Не лучше ли было бы покойному, если бы он уехал в дальние страны в дни своей холостой жизни — на этом вопросе его вдова не остановилась, так как в эту минуту раздумья в комнату вошла Кэт с рабочей шкатулкой, а значительно менее серьезная помеха или даже отсутствие всякой помехи могли в любое время направить мысли миссис Никльби по новому руслу.
— Кэт, дорогая моя, — сказала миссис Никльби, — не знаю почему это, но такой чудный теплый летний день, как сегодня, когда птицы поют со всех сторон, всегда напоминает о жареном поросенке с шалфейным и луковым соусом и подливкой.
— Странная ассоциация идей, не правда ли, мама?
— Честное слово, не знаю, дорогая моя, — отозвалась миссис Никльби. Жареный поросенок… Позволь-ка… Через пять недель после того, как тебя крестили, у нас был жареный… нет, это не мог быть поросенок, потому что, я припоминаю, разрезать пришлось две штуки, а твоему бедному папе и мне не пришло бы в голову заказать на обед двух поросят… должно быть, это были куропатки. Жареный поросенок… Теперь я припоминаю — вряд ли у нас вообще мог быть когда-нибудь поросенок, потому что твой папа видеть их не мог в лавках и, бывало, говорил, что они ему напоминают крохотных младенцев, только у поросят цвет лица гораздо лучше, а младенцы приводили его в ужас, потому что он никак не мог себе позволить прибавление семейства, и питал к ним вполне естественное отвращение. Как странно, почему мне это пришло в голову? Помню, мы однажды обедали у миссис Бивен на той широкой улице за углом, рядом с каретным мастером, где пьяница провалился в отдушину погреба в пустом доме почти за неделю до конца квартала, и его нашли только тогда, когда въехал новый жилец… И там мы ели жареного поросенка.

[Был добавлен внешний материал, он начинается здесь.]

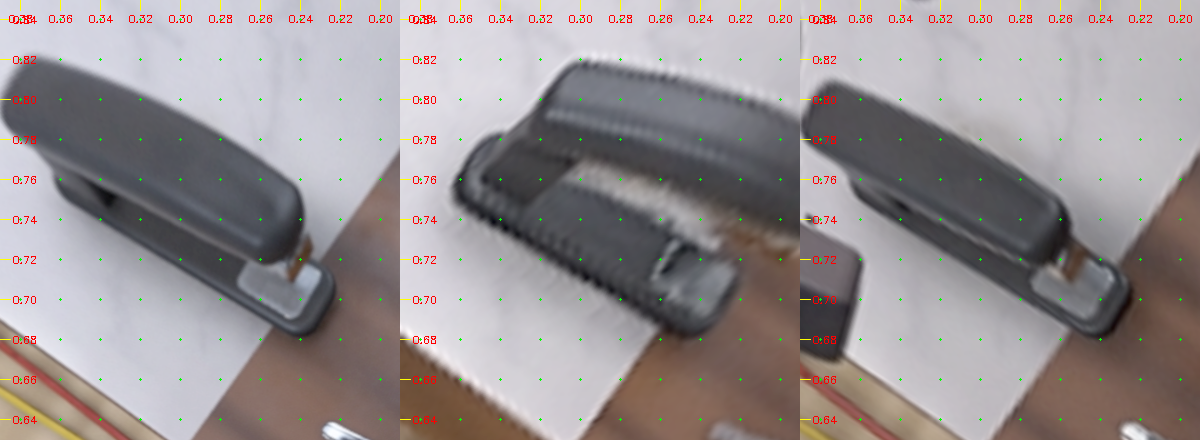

Я думаю, вот это-то и напоминает мне о нем, тем более что там в комнате была маленькая птичка, которая все время пела за обедом… Впрочем, птичка не маленькая, потому что это был попугай, и он, собственно, не пел, а разговаривал и ужасно ругался, но я думаю, что должно быть так. Да, я уверена, что так. А как ты думаешь, дорогая моя?
— Я бы сказала, что никаких сомнений быть не может, мама, — с веселой улыбкой отозвалась Кэт.
— Но ты действительно так думаешь, Кэт? — осведомилась миссис Никльби с большой серьезностью, как будто речь шла о чрезвычайно важном и животрепещущем предмете. — Если не думаешь, то ты так сразу и скажи, потому что следует избегать ошибок в вопросах такого рода, очень любопытных, которые стоит разрешить, если уж начнешь о них думать.
Кэт, смеясь, ответила, что она в этом совершенно убеждена, а так как ее матушка все еще как будто колебалась, не является ли абсолютной необходимостью продолжить этот разговор, Кэт предложила пойти с рукоделием в беседку и насладиться чудесным днем. Миссис Никльби охотно согласилась, и они без дальнейших рассуждений отправились в беседку.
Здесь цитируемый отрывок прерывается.